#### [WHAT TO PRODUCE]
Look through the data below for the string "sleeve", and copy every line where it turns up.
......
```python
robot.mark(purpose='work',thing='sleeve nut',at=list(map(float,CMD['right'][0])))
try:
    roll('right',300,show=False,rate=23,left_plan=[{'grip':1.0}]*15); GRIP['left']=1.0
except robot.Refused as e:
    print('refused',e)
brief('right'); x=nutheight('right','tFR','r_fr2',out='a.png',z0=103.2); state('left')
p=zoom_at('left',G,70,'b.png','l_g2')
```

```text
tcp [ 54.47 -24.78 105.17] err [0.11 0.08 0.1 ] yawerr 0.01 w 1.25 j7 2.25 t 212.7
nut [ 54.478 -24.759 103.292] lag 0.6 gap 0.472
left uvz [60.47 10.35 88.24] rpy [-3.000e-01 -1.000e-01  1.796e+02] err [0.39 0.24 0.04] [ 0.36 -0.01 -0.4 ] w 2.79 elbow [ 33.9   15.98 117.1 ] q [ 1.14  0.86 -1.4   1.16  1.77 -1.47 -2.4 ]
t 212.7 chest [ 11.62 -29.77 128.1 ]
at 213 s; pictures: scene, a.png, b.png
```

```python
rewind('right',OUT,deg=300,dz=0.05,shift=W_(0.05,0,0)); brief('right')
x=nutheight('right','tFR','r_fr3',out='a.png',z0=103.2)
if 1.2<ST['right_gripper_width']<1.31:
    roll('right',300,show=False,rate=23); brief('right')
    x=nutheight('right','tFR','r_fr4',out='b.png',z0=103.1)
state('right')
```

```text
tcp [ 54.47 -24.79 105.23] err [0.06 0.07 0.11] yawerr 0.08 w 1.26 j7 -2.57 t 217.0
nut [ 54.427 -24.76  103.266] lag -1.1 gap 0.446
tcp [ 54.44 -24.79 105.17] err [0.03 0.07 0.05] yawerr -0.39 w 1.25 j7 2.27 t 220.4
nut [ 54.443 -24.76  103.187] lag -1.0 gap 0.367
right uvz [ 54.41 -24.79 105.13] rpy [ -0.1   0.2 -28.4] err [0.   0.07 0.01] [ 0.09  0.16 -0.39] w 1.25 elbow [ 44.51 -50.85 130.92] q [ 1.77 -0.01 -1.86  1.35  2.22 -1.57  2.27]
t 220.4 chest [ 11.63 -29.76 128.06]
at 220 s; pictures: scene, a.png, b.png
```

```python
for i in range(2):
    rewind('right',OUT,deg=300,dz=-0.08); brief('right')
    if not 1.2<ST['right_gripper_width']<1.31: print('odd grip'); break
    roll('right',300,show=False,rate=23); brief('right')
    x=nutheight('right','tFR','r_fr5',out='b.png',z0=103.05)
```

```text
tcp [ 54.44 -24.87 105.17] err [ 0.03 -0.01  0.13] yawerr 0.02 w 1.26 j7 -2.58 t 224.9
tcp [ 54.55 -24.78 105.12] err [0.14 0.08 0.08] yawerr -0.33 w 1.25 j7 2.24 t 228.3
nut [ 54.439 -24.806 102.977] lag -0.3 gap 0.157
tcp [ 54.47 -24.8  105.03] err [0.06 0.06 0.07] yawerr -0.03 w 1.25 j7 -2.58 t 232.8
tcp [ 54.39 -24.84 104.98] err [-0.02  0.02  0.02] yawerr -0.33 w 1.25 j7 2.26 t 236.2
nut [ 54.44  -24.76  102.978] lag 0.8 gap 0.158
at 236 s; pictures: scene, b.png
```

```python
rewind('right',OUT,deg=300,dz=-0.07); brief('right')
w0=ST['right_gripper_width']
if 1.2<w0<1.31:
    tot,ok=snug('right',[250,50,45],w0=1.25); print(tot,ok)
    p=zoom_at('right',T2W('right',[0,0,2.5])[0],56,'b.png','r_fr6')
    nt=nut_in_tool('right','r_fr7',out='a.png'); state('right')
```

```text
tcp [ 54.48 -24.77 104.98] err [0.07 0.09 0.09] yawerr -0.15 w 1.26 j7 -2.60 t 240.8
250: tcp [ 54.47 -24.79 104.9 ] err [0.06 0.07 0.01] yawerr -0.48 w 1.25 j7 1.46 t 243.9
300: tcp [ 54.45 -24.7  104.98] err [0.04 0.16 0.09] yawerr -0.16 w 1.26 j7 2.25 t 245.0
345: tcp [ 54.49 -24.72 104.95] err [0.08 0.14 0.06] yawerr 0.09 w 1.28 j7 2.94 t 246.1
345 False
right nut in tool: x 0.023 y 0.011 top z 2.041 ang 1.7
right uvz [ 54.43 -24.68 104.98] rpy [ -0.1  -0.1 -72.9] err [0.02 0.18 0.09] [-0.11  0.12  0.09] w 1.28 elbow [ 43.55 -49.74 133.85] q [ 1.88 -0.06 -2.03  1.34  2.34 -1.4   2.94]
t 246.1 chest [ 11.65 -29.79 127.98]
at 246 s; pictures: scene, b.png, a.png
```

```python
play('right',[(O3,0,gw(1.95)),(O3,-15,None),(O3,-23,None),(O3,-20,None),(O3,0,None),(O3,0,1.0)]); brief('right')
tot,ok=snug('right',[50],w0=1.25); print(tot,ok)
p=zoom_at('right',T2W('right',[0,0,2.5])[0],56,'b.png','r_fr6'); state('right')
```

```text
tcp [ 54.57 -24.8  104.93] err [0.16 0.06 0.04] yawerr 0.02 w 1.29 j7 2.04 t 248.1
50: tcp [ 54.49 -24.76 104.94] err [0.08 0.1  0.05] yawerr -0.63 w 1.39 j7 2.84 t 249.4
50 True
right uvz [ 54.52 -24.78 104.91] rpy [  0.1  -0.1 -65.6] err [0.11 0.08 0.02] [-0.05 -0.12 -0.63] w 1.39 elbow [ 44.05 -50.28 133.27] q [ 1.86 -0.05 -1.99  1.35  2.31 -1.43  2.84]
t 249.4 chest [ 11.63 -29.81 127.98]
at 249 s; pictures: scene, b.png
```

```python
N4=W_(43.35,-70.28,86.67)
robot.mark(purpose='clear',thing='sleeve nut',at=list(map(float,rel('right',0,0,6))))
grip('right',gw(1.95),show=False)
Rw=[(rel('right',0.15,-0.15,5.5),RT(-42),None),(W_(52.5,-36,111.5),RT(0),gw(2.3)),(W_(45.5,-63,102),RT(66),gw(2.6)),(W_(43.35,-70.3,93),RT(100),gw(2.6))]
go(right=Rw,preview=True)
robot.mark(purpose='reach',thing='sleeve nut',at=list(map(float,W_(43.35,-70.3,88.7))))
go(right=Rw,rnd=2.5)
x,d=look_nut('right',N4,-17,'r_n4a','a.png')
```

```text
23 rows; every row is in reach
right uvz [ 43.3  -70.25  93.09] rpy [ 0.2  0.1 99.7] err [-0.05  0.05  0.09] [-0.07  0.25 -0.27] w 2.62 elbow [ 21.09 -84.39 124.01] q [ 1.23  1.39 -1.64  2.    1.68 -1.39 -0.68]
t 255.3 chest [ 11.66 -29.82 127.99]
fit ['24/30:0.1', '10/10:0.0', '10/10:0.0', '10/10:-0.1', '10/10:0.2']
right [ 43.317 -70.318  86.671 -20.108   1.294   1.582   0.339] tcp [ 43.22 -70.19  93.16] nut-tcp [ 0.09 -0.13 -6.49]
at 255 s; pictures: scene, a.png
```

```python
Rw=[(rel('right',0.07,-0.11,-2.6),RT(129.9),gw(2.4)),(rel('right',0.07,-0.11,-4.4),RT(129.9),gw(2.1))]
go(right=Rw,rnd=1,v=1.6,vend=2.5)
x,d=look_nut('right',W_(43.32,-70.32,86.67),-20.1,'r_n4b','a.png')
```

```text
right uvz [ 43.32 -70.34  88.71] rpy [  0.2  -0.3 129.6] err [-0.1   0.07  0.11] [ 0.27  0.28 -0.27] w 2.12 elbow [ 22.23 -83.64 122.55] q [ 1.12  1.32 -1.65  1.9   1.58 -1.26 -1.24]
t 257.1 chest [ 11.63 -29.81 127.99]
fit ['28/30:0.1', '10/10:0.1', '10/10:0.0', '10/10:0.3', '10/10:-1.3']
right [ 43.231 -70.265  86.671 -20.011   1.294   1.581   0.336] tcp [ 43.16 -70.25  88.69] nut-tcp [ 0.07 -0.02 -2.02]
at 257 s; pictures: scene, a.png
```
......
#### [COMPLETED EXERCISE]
robot.mark(purpose='work',thing='sleeve nut',at=list(map(float,CMD['right'][0])))
robot.mark(purpose='clear',thing='sleeve nut',at=list(map(float,rel('right',0,0,6))))
robot.mark(purpose='reach',thing='sleeve nut',at=list(map(float,W_(43.35,-70.3,88.7))))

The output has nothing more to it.